Methods: This study is a cross-sectional study using the National Health and Nutrition Examination Survey (NHANES) datasets from 1999 to 2014. The 10-year Framingham risk score for developing CAD was calculated for the HIV positive and HIV negative pre-menopausal women. The individual risk factors contributing to CAD including blood pressure, hemoglobin A1c, c-reactive protein (CRP), smoking status, cholesterol level, family history of CVD were compared. The populations’ intent to reduce their risk (exercise, diet modification and use of medications) and their doctor’s advice to reduce the risk (counseling on diet, exercise and weight) were also analyzed. SPSS v.19 was used for analysis and p-value < 0.05 was considered significant.
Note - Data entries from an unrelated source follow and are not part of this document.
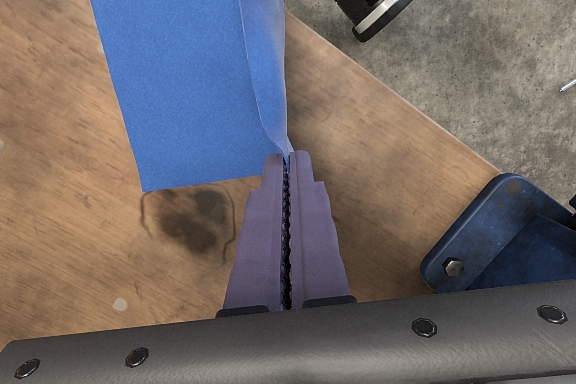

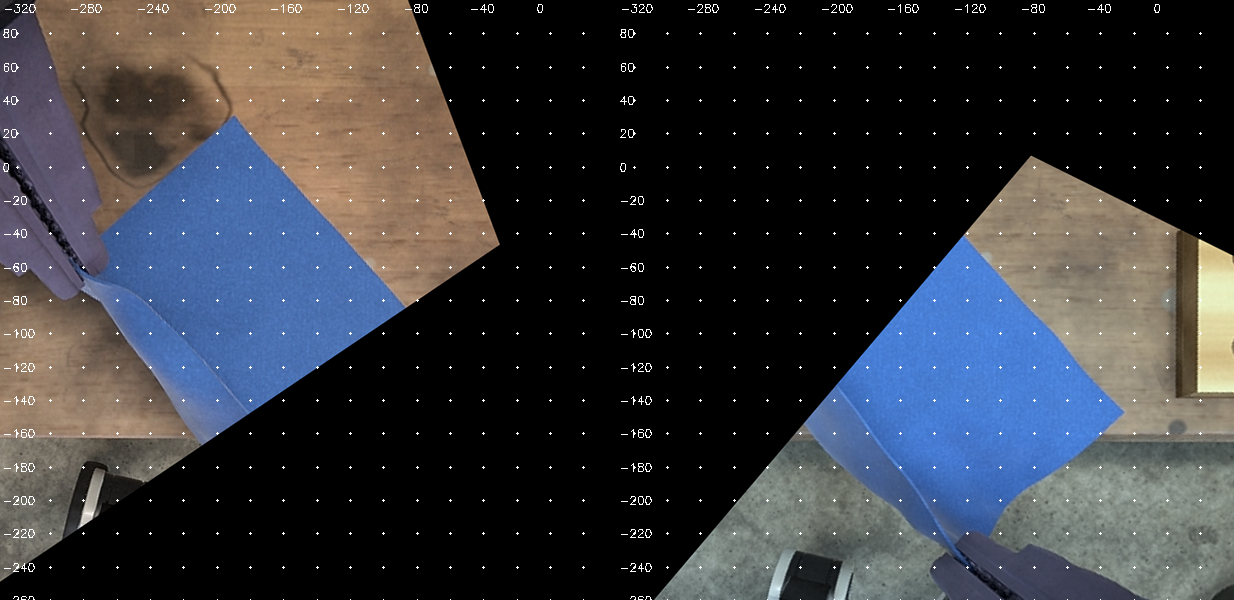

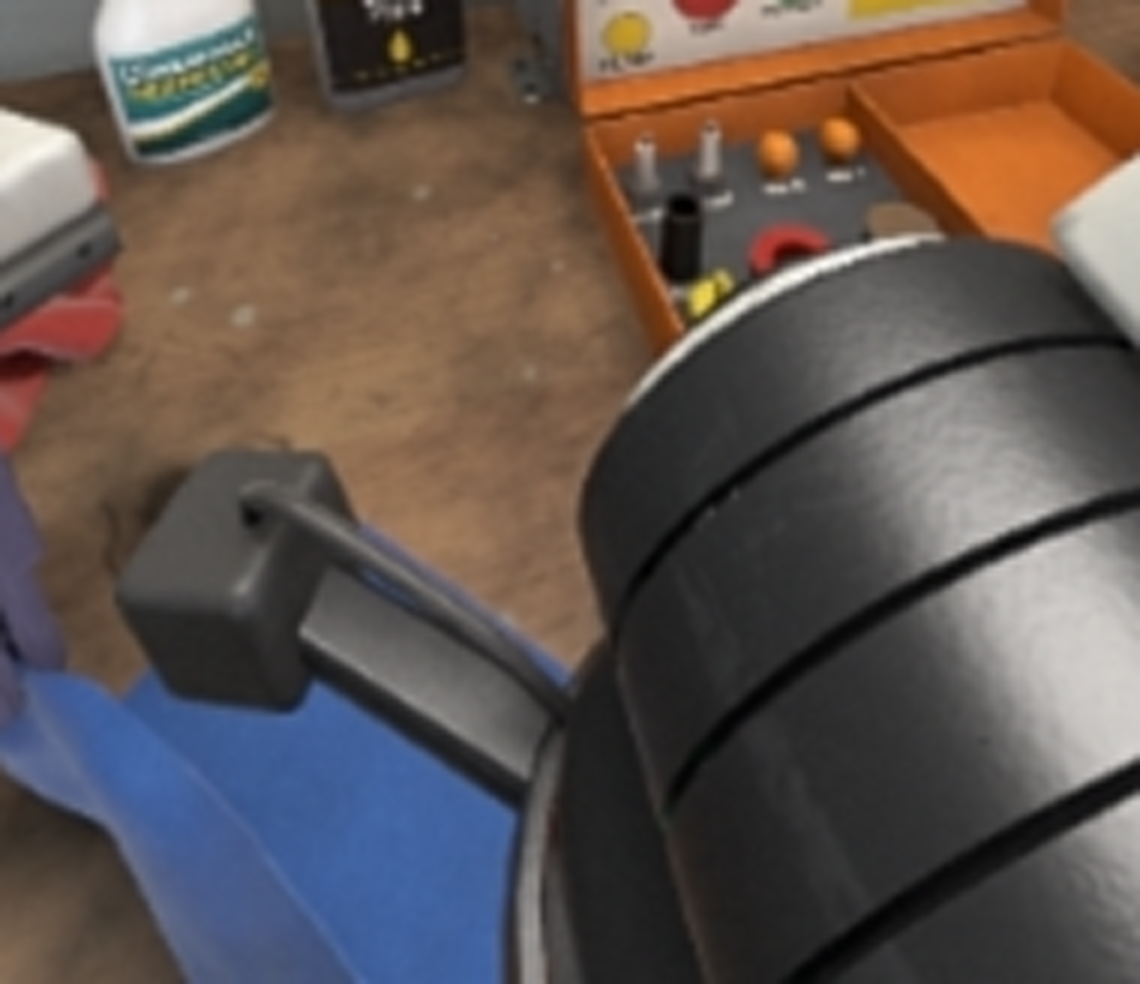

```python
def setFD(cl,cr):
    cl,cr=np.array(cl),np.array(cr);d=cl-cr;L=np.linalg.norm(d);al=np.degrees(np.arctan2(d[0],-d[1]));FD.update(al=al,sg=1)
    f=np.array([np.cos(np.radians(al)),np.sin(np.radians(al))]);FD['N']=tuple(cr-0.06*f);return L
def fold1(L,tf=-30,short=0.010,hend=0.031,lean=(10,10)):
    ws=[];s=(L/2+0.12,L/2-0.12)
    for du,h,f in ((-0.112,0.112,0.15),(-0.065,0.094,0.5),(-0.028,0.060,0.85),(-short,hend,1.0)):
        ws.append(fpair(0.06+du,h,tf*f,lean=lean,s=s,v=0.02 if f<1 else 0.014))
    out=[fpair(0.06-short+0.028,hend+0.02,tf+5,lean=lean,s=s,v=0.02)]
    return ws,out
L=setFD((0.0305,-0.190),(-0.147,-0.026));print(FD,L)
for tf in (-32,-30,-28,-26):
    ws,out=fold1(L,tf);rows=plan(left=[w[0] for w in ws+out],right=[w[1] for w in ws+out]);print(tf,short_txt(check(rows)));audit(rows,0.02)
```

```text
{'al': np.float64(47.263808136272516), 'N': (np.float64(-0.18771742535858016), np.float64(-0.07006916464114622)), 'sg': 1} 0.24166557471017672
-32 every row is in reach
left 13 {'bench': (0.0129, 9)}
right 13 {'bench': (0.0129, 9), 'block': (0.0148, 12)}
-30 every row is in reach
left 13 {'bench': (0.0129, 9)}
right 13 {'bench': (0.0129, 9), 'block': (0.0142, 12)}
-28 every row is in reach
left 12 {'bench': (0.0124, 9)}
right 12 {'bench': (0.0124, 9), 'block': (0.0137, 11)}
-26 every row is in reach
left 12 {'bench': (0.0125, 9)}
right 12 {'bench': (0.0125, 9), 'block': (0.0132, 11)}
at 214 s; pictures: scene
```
Results: Out of the available sample of 82091 people, 9635 women (11.7%) met the inclusion criteria (pre-menopausal women, 18 to 55 year old, no prior history of CAD, no missing data and tested for HIV). Among them, 25 women were HIV seropositive (0.25%). Though there was no significant difference in the systolic and diastolic blood pressure, HbA1c, CRP, HDL or total cholesterol (p-value>0.05); the mean Framingham risk score in pre-menopausal HIV positive women (M=2.12, SD=2.73) was significantly higher than the HIV negative women (M=0.95, SD=1.94); p-value<0.01. Neither did majority of the HIV positive women intend to decrease their cardiovascular risk nor did their health care providers advice them to do so.
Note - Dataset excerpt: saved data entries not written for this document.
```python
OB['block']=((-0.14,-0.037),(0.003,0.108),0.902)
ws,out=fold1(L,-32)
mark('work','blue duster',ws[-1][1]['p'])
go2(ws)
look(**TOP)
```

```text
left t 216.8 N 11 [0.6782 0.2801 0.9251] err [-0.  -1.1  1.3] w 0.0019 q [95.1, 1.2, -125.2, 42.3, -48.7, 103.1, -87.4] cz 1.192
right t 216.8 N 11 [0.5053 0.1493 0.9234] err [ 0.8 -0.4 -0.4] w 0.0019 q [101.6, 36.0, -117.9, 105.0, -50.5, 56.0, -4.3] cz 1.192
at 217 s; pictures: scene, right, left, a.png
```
Conclusion: This study shows that the risk of developing CVD in pre-menopausal women seems to be higher from the traditional risk factors itself. While HIV is now independent risk factor for developing CVD in women, more focus should be on reducing the risk from traditional methods like smoking cessation, diet and life style modification, blood pressure, diabetes and cholesterol and management.